Dissolution Manufacturing Strategy for Designing Efficient and Low Cost Polymeric Solar Water Evaporator

Abstract The scarcity of fresh water is a pressing issue globally, and solar water evaporation technology has emerged as a leading method for producing fresh water. However, the preparation of solar evaporators is hindered by high costs, complexity, and environmental concerns. In this work, a solar evaporator with hierarchical porous structure is prepared using a simple, low‐cost, and environmentally friendly dissolution manufacturing strategy. Excellent photothermal conversion capability and salt drainage performance are found owing to its hierarchical porous structure. The prepared sample exhibits a water evaporation rate of 2.19 kg m −2 h −1 and achieves evaporation efficiency of 84.3% under one sun.
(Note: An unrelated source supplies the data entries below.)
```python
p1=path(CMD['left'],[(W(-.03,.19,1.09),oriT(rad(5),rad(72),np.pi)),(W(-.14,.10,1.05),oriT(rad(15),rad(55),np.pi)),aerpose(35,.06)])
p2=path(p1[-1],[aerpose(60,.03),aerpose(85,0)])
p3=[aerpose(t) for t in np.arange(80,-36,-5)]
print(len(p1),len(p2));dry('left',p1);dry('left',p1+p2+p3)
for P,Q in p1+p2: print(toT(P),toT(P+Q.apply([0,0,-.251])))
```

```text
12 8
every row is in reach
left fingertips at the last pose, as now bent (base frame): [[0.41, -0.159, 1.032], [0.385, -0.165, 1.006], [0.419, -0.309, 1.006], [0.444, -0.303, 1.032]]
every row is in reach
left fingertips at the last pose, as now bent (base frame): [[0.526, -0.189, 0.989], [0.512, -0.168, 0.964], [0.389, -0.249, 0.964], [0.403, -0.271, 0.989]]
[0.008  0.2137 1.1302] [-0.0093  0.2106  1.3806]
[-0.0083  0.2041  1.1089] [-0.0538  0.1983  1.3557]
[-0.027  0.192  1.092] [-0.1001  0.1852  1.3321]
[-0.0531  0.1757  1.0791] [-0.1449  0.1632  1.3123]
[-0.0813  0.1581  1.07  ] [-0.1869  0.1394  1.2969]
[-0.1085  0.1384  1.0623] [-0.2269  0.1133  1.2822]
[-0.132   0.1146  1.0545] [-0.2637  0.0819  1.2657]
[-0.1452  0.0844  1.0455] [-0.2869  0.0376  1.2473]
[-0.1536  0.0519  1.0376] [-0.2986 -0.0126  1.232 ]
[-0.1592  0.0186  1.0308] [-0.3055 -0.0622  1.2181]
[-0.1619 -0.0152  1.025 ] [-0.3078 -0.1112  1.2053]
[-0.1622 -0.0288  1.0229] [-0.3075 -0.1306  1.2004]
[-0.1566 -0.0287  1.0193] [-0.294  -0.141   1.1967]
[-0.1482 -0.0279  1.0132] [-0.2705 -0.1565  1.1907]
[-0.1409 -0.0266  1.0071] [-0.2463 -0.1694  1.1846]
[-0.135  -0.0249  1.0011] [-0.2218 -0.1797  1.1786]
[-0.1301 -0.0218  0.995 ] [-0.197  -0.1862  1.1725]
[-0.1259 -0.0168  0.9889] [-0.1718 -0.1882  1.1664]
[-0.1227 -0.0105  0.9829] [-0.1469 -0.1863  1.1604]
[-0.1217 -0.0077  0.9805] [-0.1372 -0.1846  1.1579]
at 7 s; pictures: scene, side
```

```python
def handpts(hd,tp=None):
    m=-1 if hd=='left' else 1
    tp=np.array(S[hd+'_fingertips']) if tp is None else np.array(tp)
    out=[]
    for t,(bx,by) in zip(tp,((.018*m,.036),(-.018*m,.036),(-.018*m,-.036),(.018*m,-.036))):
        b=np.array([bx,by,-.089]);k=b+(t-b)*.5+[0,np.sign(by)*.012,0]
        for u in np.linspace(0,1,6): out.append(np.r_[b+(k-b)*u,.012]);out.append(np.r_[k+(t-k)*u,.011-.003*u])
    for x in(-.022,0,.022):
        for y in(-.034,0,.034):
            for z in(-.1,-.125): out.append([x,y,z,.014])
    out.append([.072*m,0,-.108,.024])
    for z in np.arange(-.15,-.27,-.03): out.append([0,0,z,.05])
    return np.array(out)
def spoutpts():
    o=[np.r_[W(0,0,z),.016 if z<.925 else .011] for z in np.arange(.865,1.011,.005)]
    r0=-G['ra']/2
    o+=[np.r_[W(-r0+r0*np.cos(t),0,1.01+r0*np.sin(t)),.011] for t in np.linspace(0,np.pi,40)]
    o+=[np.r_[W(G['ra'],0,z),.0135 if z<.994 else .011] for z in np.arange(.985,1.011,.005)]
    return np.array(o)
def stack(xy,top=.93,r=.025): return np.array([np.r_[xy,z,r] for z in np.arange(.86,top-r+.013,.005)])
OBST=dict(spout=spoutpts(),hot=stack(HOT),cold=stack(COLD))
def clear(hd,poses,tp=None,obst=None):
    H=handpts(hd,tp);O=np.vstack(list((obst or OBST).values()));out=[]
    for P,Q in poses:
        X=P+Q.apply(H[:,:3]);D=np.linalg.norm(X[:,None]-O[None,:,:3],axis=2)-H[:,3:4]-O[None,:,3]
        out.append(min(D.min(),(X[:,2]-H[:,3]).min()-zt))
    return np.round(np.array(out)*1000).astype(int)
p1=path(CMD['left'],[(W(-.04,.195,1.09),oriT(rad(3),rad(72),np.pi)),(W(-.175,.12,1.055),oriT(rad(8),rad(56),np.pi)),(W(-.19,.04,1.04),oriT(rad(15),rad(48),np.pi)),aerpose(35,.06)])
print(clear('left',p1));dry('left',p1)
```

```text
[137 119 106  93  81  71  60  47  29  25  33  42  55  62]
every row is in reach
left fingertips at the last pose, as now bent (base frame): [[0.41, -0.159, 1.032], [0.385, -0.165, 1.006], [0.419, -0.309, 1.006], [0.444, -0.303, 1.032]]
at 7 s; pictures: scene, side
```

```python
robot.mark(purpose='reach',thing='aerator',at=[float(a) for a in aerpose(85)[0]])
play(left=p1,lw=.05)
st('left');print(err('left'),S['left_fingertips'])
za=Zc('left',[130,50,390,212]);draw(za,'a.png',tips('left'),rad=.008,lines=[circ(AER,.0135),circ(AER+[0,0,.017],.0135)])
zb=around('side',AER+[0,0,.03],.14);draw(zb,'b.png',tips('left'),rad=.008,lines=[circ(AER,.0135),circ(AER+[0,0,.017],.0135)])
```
Furthermore, the evaporation rates of the samples in seawater and methylene blue are 2.04, and 1.98 kg m −2 h −1 , respectively. The evaporation rate remains stable after ten evaporation cycles. The strategy also overcomes the dimensional limitations of traditional methods, as large‐size samples prepared by this strategy are successfully evaluated for evaporation experiments with natural seawater under sunny weather, and the quantity of water collected is ≈170 g in 6 h. The proposed strategy will offer not only sustainable water purification technologies, but also new routes for solar water evaporation, solar steam generation, and photothermal drive fields.